CROMWELL, June 22 – Zach Johnson had a heck of an afternoon at the Travelers Championship at the TPC River Highlands. He made an amazing recovery at the 17th hole after hitting his tee shot into the water to salvage par and on the third hole, his birdie putt stopped on the lip of the cup before falling in after 30 seconds – too late to get a birdie.
Still, Johnson’s 68 in the second round lifted him into a three-way tie for second place at the Travelers Championship at nine under par.
Brian Harman had seven birdies and a four-under 66 on Friday to take the lead at 10 under. Russell Henley and Matt Jones are also tied at nine under.
Bryson DeChambeau, a former NCAA champion (2015), Paul Casey and Beau Hossler were at eight under. Former two-time Travelers champion Bubba Watson, who had the best second round score (63), Rory McIlory and Lance Griffin are at 7 under.
Defending champion Jordan Spieth, who shared or held the lead for the last five rounds at the Travelers, had a 73 to fall off the lead with a two-round total of four under – six shots off the pace.
“I just think it’s really a risk-reward golf course,” Harman said. “You can take on as much as you want, but you run the risk — because it’s really easy to make bogeys here. I made three of them today getting out of position. So I enjoy that aspect of it a lot.”
Johnson, who had a share of the lead after one round with a 63, got into early trouble on the 17th hole when he put his tee shot in the water. But he took advantage of the lateral hazard rule and chose to put his ball on the other side on the other side of the pond near the 16th green. It gave Johnson a shot of about 240 yards to the hole.
His shot landed a few feet from the hole. His seven-foot putt gave him par – his biggest shot of the day.
“I used the rule to my advantage and went lateral, which was towards 16 tee box. There was kind of a brown area there that was within two club lengths, so I dropped it there, and I thought, you know what? If I get a decent lie I can maybe give it a whirl because there’s really not a whole lot there between me and the hole, and maybe I can get it around the green and make a 5,” Johnson said.

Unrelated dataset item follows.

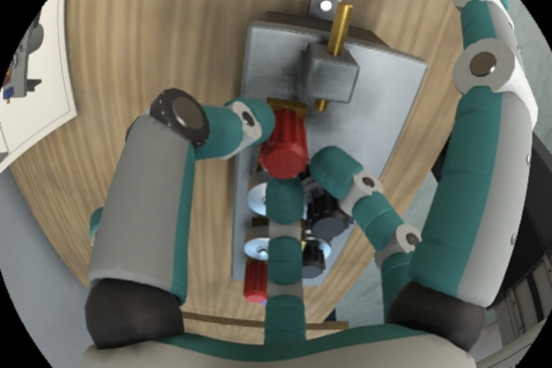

“Just opened up a 4-hybrid, and it started over in the grandstands and drew in there. Obviously, where it landed is about the only place it could land (on the 17th green) to get that close,” Johnson said. “At that point you have to make that putt. I mean, you can’t not hit that shot and make that putt. It felt good. It felt good to get away with that 4. That’s as good of an up-and-down as I’ve witnessed or performed.”
Johnson played the back nine first. On the third hole, he again ran into a unique situation. He had an 18-foot attempt for birdie and it nearly went into the hole. It stopped on the lip.
He walked up to the ball and counted off 10 seconds. He was about to tap the ball into the hole but saw it move and he stopped as the ball fell into the hole.
But it had taken too long to fall in and Johnson got a par on the hole instead of a birdie.
“It looked like it was going to fall in because it was coming in the back door there,” Johnson said. “Once you get to the ball, once you have ample time to get to the ball, you have 10 seconds. Regardless if that ball — which I found out, if that ball is moving in those ten seconds, it’s still deemed to be at rest.
Because the ball did come to rest, as we can see, the label’s not moving and I’m counting. You can see me counting. That’s ten seconds. Now there is a line there, so I don’t want to step on it, but now the ball is rolling, and I’m like, I can’t touch it, it’s moving. As I get closer to it, it’s moving even more. So I don’t want to touch a moving ball. However, even if I would have, it wouldn’t have mattered. It’s a 4. That’s all I know is it’s a 4.”
Watson shot a 70 on Thursday but shot a 63 on Friday morning. The difference was his mental focus, he said.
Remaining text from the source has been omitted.